For an integrated and sustainable healthcare delivery model covering the entire population of the country, a robust e-healthcare strategy is absolutely essential.  Three critical success factors for e-Healthcare initiatives may be considered as follows:

  1. A comprehensive government policy
  2. Increasing level of literacy
  3. Power and telecommunications infrastructure

Unlike common perception, for greater effectiveness and better acceptance of any sustainable e-healthcare service project, the focus should be the same or rather a little more on non-technological areas like consumer mindset and competent healthcare providers than technological factors such as biomedical engineering or information technology.

A very large rural population of India living in remote areas could get access to affordable and quality health related services through e-healthcare facilities, which, I reckon, should be made to play a very special and critical role to address the healthcare needs of the common man. With its gradually increasing coverage, it is imperative that required regulatory standards and guidelines for e-healthcare are put in place across the country, sooner. Technological expertise to make e-healthcare successful is already available in India. The pioneering role that ISRO has been playing in this field is still not known to many.

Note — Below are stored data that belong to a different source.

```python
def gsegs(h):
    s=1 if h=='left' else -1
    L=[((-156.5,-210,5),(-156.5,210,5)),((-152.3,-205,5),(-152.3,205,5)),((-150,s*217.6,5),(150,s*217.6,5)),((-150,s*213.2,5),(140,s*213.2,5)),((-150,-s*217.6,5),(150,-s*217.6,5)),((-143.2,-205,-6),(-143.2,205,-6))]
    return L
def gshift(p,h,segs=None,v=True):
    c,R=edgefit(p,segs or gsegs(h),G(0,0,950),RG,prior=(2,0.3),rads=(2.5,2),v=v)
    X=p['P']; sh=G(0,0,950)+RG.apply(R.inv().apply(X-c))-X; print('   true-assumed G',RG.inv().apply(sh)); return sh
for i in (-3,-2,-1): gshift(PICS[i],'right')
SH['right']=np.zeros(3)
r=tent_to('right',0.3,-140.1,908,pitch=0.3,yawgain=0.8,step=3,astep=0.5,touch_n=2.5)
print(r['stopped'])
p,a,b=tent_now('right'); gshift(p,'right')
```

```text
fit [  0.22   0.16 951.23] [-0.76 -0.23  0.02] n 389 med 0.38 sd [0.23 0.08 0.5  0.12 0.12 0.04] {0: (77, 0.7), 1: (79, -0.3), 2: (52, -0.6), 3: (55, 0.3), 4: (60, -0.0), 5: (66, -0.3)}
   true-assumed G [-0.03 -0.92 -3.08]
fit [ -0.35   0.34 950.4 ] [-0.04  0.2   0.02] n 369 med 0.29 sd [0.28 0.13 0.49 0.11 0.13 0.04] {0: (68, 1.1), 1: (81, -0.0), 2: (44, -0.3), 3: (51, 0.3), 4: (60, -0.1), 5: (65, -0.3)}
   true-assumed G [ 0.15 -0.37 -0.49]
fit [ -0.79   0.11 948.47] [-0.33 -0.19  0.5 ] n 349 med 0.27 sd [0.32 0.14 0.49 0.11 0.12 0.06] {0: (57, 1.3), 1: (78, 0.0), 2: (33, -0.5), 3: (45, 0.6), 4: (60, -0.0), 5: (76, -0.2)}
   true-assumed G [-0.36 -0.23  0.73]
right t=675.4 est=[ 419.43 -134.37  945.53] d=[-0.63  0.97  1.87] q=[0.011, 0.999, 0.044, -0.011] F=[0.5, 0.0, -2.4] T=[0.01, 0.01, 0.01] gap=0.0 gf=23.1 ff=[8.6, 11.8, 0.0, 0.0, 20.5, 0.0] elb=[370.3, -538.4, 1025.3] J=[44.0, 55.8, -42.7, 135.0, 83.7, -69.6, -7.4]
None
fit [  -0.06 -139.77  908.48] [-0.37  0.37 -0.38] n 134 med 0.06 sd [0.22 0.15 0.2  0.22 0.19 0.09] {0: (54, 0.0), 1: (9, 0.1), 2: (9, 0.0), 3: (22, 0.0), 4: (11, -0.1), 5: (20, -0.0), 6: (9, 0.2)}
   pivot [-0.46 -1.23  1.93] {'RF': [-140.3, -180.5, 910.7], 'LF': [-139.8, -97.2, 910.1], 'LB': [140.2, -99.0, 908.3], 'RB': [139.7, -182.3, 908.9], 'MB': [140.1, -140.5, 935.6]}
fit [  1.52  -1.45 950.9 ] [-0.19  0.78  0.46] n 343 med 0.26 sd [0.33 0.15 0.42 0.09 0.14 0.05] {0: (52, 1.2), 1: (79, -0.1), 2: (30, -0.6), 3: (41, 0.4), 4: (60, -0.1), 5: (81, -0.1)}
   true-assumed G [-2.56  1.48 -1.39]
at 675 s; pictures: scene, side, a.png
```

Thus, to make e-healthcare successful, the country needs to create an appropriate groundswell for the same. All powerful and effective ‘Fourth Estate’ of the country should demonstrate greater interest to initiate a healthy discussion on e-healthcare by all stakeholders and play the role of a facilitator to ensure access to quality and affordable healthcare to all the people of India.

By: Tapan J Ray

Disclaimer: The views/opinions expressed in this article are entirely my own, written in my individual and personal capacity. I do not represent any other person or organization for this opinion.